A wave of selling in artificial intelligence stocks dragged the broader market lower this week, even as most other shares rose. According to reporting carried by outlets including the Boston Herald, HuffPost and the Marietta Daily Journal, most of Wall Street climbed, but sinking AI names were enough to keep major indexes on track for a losing week. Yahoo Finance reported that the S&P 500 and Nasdaq snapped a two-week winning streak as "AI jitters" pressured tech.
The selloff was pinned largely on worries that AI-related shares have climbed too far, too fast. A Korean market report noted that all major U.S. indexes closed lower on tech stock valuation concerns, and The Telegraph described stocks dropping in a broad tech sell-off.
The skepticism extends beyond price charts. Fortune reported that "Big Short" investor Steve Eisman argues that investors are buying the wrong AI stocks. A Jefferies report, summarized by MSN, warned that the biggest threat to the AI rally is not a shortage of chips but investors realizing there is a lack of return on their spending, alongside funding risks and cheaper, competitive Chinese AI models challenging established players such as Anthropic.

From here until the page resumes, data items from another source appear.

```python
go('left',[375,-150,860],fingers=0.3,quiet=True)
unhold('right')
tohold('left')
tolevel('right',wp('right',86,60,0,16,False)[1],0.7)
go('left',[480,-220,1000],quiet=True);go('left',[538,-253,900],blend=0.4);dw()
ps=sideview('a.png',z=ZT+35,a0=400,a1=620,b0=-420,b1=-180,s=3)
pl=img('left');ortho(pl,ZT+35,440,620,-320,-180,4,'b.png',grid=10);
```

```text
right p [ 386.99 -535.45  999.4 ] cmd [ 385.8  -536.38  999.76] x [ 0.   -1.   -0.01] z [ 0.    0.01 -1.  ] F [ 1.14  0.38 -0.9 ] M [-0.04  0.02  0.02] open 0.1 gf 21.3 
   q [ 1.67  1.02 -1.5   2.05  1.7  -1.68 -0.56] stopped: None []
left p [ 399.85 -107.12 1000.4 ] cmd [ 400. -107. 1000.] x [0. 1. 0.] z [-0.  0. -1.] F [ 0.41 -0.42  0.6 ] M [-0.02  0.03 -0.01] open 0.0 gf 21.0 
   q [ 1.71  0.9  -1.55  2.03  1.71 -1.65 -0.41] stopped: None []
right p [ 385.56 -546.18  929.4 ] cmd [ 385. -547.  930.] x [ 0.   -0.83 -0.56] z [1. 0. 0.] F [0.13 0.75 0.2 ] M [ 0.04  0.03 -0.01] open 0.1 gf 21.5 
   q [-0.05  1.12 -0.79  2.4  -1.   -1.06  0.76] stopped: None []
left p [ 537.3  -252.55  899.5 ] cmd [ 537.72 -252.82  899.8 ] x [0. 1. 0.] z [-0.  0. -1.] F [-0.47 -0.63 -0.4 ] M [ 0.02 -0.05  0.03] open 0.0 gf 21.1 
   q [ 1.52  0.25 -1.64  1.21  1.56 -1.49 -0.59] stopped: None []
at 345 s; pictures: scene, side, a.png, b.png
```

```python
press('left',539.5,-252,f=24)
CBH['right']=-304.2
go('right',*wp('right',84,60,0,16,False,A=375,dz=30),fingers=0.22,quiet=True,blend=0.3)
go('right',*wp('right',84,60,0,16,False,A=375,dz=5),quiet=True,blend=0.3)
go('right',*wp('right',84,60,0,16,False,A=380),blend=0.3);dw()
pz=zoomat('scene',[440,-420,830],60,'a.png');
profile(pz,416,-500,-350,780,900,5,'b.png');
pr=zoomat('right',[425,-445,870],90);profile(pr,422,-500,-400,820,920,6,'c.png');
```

Not everyone is bearish. Yahoo Finance noted stocks were mostly higher despite AI concerns, and commentary pieces flagged names like Salesforce as potentially underrated. Investment firm Generate Investment Management increased its stake in Nvidia, per MarketBeat.
Why it matters: AI enthusiasm has powered much of the market's recent gains, so when these stocks wobble, the doubts ripple through everyone's retirement accounts and savings, not just tech investors'.